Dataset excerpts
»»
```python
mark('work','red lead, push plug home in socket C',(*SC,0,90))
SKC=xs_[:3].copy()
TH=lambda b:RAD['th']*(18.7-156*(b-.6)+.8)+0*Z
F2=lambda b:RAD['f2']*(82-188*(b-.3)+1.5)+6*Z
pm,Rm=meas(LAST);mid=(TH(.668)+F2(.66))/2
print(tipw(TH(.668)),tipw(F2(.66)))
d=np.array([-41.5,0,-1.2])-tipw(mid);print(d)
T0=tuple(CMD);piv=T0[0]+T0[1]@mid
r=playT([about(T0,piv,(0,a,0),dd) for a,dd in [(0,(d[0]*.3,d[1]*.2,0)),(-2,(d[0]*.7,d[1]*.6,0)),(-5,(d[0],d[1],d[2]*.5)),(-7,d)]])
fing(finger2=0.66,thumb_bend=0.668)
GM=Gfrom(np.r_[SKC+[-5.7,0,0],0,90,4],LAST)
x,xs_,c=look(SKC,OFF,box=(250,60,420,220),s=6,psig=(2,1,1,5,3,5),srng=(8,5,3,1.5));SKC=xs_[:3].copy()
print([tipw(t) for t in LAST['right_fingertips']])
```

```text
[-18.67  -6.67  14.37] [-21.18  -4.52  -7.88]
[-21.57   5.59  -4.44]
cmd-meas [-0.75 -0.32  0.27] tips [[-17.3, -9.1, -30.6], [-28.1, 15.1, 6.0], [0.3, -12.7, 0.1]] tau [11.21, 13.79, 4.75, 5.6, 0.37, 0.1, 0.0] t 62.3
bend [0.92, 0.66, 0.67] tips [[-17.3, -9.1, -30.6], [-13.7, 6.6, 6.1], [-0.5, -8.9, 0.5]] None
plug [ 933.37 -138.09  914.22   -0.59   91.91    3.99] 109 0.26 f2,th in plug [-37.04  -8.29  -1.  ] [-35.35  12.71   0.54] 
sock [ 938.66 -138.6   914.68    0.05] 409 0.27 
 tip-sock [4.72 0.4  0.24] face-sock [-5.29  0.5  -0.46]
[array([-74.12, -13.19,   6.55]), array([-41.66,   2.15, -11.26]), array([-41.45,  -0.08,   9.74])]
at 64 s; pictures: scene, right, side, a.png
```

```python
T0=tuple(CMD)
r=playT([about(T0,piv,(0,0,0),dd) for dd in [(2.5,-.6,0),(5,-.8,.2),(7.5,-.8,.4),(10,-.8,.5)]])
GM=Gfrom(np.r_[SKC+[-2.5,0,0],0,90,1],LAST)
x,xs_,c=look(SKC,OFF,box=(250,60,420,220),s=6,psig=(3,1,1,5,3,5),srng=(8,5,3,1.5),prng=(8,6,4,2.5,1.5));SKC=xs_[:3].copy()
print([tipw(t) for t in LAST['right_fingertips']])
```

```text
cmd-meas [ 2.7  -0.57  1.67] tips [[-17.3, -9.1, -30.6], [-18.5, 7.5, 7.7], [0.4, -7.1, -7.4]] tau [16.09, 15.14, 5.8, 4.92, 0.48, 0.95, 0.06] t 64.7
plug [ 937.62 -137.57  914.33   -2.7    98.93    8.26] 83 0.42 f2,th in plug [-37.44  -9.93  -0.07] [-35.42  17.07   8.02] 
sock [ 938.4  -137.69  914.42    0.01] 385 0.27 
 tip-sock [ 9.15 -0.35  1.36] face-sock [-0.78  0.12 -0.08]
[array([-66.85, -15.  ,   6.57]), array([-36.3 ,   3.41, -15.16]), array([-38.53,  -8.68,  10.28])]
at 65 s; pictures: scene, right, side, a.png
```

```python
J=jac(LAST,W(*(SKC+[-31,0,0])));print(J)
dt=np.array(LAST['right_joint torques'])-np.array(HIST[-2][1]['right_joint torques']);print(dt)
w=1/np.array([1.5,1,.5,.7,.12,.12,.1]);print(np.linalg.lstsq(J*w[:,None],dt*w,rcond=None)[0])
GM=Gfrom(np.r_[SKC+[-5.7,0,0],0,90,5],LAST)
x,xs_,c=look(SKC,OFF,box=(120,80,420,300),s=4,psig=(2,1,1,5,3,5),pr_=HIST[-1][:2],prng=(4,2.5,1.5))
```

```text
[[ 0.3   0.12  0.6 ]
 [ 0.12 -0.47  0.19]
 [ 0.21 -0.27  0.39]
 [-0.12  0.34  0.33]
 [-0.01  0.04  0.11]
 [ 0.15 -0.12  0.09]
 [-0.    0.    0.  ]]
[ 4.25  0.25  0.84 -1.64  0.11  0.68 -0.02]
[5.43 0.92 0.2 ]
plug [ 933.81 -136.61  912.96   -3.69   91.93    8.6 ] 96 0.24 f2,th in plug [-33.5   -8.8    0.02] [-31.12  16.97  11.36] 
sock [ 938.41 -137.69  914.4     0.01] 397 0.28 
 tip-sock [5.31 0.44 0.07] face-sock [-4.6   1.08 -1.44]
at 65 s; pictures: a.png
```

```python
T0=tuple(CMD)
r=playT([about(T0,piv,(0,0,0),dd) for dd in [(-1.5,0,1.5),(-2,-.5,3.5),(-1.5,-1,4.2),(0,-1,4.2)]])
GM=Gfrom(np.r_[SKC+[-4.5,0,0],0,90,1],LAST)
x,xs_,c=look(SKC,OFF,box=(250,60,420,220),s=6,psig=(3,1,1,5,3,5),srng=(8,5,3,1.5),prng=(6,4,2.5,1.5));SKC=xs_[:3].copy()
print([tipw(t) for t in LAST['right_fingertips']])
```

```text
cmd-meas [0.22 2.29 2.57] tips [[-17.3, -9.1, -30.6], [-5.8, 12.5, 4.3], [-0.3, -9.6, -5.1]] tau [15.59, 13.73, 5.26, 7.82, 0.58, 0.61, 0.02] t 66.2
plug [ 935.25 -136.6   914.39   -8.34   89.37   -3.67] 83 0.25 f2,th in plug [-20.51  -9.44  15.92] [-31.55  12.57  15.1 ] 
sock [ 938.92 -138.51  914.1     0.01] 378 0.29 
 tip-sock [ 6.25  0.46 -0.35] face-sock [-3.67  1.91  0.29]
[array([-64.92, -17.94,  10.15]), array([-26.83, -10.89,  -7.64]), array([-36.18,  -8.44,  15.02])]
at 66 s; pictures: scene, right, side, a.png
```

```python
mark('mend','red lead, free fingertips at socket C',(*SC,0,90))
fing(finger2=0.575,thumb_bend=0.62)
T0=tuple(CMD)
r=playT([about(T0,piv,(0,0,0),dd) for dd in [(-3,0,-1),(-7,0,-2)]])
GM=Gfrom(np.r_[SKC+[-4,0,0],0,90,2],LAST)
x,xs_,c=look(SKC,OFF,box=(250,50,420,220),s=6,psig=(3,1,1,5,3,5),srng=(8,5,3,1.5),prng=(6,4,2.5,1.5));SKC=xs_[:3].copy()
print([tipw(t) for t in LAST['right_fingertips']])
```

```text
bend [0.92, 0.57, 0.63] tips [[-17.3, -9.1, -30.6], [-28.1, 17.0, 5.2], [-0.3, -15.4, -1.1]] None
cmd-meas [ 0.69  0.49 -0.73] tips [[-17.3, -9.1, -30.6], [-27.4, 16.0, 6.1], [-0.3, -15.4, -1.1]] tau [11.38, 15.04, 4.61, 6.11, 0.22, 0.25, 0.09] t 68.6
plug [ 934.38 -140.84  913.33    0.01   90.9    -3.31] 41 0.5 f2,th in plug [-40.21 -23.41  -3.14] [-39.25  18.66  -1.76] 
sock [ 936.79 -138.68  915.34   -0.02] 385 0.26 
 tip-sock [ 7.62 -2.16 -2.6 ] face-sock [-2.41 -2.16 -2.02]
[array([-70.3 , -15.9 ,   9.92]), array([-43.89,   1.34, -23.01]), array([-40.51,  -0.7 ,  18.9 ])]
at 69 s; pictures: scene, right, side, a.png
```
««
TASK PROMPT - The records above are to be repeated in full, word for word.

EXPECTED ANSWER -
```python
mark('work','red lead, push plug home in socket C',(*SC,0,90))
SKC=xs_[:3].copy()
TH=lambda b:RAD['th']*(18.7-156*(b-.6)+.8)+0*Z
F2=lambda b:RAD['f2']*(82-188*(b-.3)+1.5)+6*Z
pm,Rm=meas(LAST);mid=(TH(.668)+F2(.66))/2
print(tipw(TH(.668)),tipw(F2(.66)))
d=np.array([-41.5,0,-1.2])-tipw(mid);print(d)
T0=tuple(CMD);piv=T0[0]+T0[1]@mid
r=playT([about(T0,piv,(0,a,0),dd) for a,dd in [(0,(d[0]*.3,d[1]*.2,0)),(-2,(d[0]*.7,d[1]*.6,0)),(-5,(d[0],d[1],d[2]*.5)),(-7,d)]])
fing(finger2=0.66,thumb_bend=0.668)
GM=Gfrom(np.r_[SKC+[-5.7,0,0],0,90,4],LAST)
x,xs_,c=look(SKC,OFF,box=(250,60,420,220),s=6,psig=(2,1,1,5,3,5),srng=(8,5,3,1.5));SKC=xs_[:3].copy()
print([tipw(t) for t in LAST['right_fingertips']])
```

```text
[-18.67  -6.67  14.37] [-21.18  -4.52  -7.88]
[-21.57   5.59  -4.44]
cmd-meas [-0.75 -0.32  0.27] tips [[-17.3, -9.1, -30.6], [-28.1, 15.1, 6.0], [0.3, -12.7, 0.1]] tau [11.21, 13.79, 4.75, 5.6, 0.37, 0.1, 0.0] t 62.3
bend [0.92, 0.66, 0.67] tips [[-17.3, -9.1, -30.6], [-13.7, 6.6, 6.1], [-0.5, -8.9, 0.5]] None
plug [ 933.37 -138.09  914.22   -0.59   91.91    3.99] 109 0.26 f2,th in plug [-37.04  -8.29  -1.  ] [-35.35  12.71   0.54] 
sock [ 938.66 -138.6   914.68    0.05] 409 0.27 
 tip-sock [4.72 0.4  0.24] face-sock [-5.29  0.5  -0.46]
[array([-74.12, -13.19,   6.55]), array([-41.66,   2.15, -11.26]), array([-41.45,  -0.08,   9.74])]
at 64 s; pictures: scene, right, side, a.png
```

```python
T0=tuple(CMD)
r=playT([about(T0,piv,(0,0,0),dd) for dd in [(2.5,-.6,0),(5,-.8,.2),(7.5,-.8,.4),(10,-.8,.5)]])
GM=Gfrom(np.r_[SKC+[-2.5,0,0],0,90,1],LAST)
x,xs_,c=look(SKC,OFF,box=(250,60,420,220),s=6,psig=(3,1,1,5,3,5),srng=(8,5,3,1.5),prng=(8,6,4,2.5,1.5));SKC=xs_[:3].copy()
print([tipw(t) for t in LAST['right_fingertips']])
```

```text
cmd-meas [ 2.7  -0.57  1.67] tips [[-17.3, -9.1, -30.6], [-18.5, 7.5, 7.7], [0.4, -7.1, -7.4]] tau [16.09, 15.14, 5.8, 4.92, 0.48, 0.95, 0.06] t 64.7
plug [ 937.62 -137.57  914.33   -2.7    98.93    8.26] 83 0.42 f2,th in plug [-37.44  -9.93  -0.07] [-35.42  17.07   8.02] 
sock [ 938.4  -137.69  914.42    0.01] 385 0.27 
 tip-sock [ 9.15 -0.35  1.36] face-sock [-0.78  0.12 -0.08]
[array([-66.85, -15.  ,   6.57]), array([-36.3 ,   3.41, -15.16]), array([-38.53,  -8.68,  10.28])]
at 65 s; pictures: scene, right, side, a.png
```

```python
J=jac(LAST,W(*(SKC+[-31,0,0])));print(J)
dt=np.array(LAST['right_joint torques'])-np.array(HIST[-2][1]['right_joint torques']);print(dt)
w=1/np.array([1.5,1,.5,.7,.12,.12,.1]);print(np.linalg.lstsq(J*w[:,None],dt*w,rcond=None)[0])
GM=Gfrom(np.r_[SKC+[-5.7,0,0],0,90,5],LAST)
x,xs_,c=look(SKC,OFF,box=(120,80,420,300),s=4,psig=(2,1,1,5,3,5),pr_=HIST[-1][:2],prng=(4,2.5,1.5))
```

```text
[[ 0.3   0.12  0.6 ]
 [ 0.12 -0.47  0.19]
 [ 0.21 -0.27  0.39]
 [-0.12  0.34  0.33]
 [-0.01  0.04  0.11]
 [ 0.15 -0.12  0.09]
 [-0.    0.    0.  ]]
[ 4.25  0.25  0.84 -1.64  0.11  0.68 -0.02]
[5.43 0.92 0.2 ]
plug [ 933.81 -136.61  912.96   -3.69   91.93    8.6 ] 96 0.24 f2,th in plug [-33.5   -8.8    0.02] [-31.12  16.97  11.36] 
sock [ 938.41 -137.69  914.4     0.01] 397 0.28 
 tip-sock [5.31 0.44 0.07] face-sock [-4.6   1.08 -1.44]
at 65 s; pictures: a.png
```

```python
T0=tuple(CMD)
r=playT([about(T0,piv,(0,0,0),dd) for dd in [(-1.5,0,1.5),(-2,-.5,3.5),(-1.5,-1,4.2),(0,-1,4.2)]])
GM=Gfrom(np.r_[SKC+[-4.5,0,0],0,90,1],LAST)
x,xs_,c=look(SKC,OFF,box=(250,60,420,220),s=6,psig=(3,1,1,5,3,5),srng=(8,5,3,1.5),prng=(6,4,2.5,1.5));SKC=xs_[:3].copy()
print([tipw(t) for t in LAST['right_fingertips']])
```

```text
cmd-meas [0.22 2.29 2.57] tips [[-17.3, -9.1, -30.6], [-5.8, 12.5, 4.3], [-0.3, -9.6, -5.1]] tau [15.59, 13.73, 5.26, 7.82, 0.58, 0.61, 0.02] t 66.2
plug [ 935.25 -136.6   914.39   -8.34   89.37   -3.67] 83 0.25 f2,th in plug [-20.51  -9.44  15.92] [-31.55  12.57  15.1 ] 
sock [ 938.92 -138.51  914.1     0.01] 378 0.29 
 tip-sock [ 6.25  0.46 -0.35] face-sock [-3.67  1.91  0.29]
[array([-64.92, -17.94,  10.15]), array([-26.83, -10.89,  -7.64]), array([-36.18,  -8.44,  15.02])]
at 66 s; pictures: scene, right, side, a.png
```

```python
mark('mend','red lead, free fingertips at socket C',(*SC,0,90))
fing(finger2=0.575,thumb_bend=0.62)
T0=tuple(CMD)
r=playT([about(T0,piv,(0,0,0),dd) for dd in [(-3,0,-1),(-7,0,-2)]])
GM=Gfrom(np.r_[SKC+[-4,0,0],0,90,2],LAST)
x,xs_,c=look(SKC,OFF,box=(250,50,420,220),s=6,psig=(3,1,1,5,3,5),srng=(8,5,3,1.5),prng=(6,4,2.5,1.5));SKC=xs_[:3].copy()
print([tipw(t) for t in LAST['right_fingertips']])
```

```text
bend [0.92, 0.57, 0.63] tips [[-17.3, -9.1, -30.6], [-28.1, 17.0, 5.2], [-0.3, -15.4, -1.1]] None
cmd-meas [ 0.69  0.49 -0.73] tips [[-17.3, -9.1, -30.6], [-27.4, 16.0, 6.1], [-0.3, -15.4, -1.1]] tau [11.38, 15.04, 4.61, 6.11, 0.22, 0.25, 0.09] t 68.6
plug [ 934.38 -140.84  913.33    0.01   90.9    -3.31] 41 0.5 f2,th in plug [-40.21 -23.41  -3.14] [-39.25  18.66  -1.76] 
sock [ 936.79 -138.68  915.34   -0.02] 385 0.26 
 tip-sock [ 7.62 -2.16 -2.6 ] face-sock [-2.41 -2.16 -2.02]
[array([-70.3 , -15.9 ,   9.92]), array([-43.89,   1.34, -23.01]), array([-40.51,  -0.7 ,  18.9 ])]
at 69 s; pictures: scene, right, side, a.png
```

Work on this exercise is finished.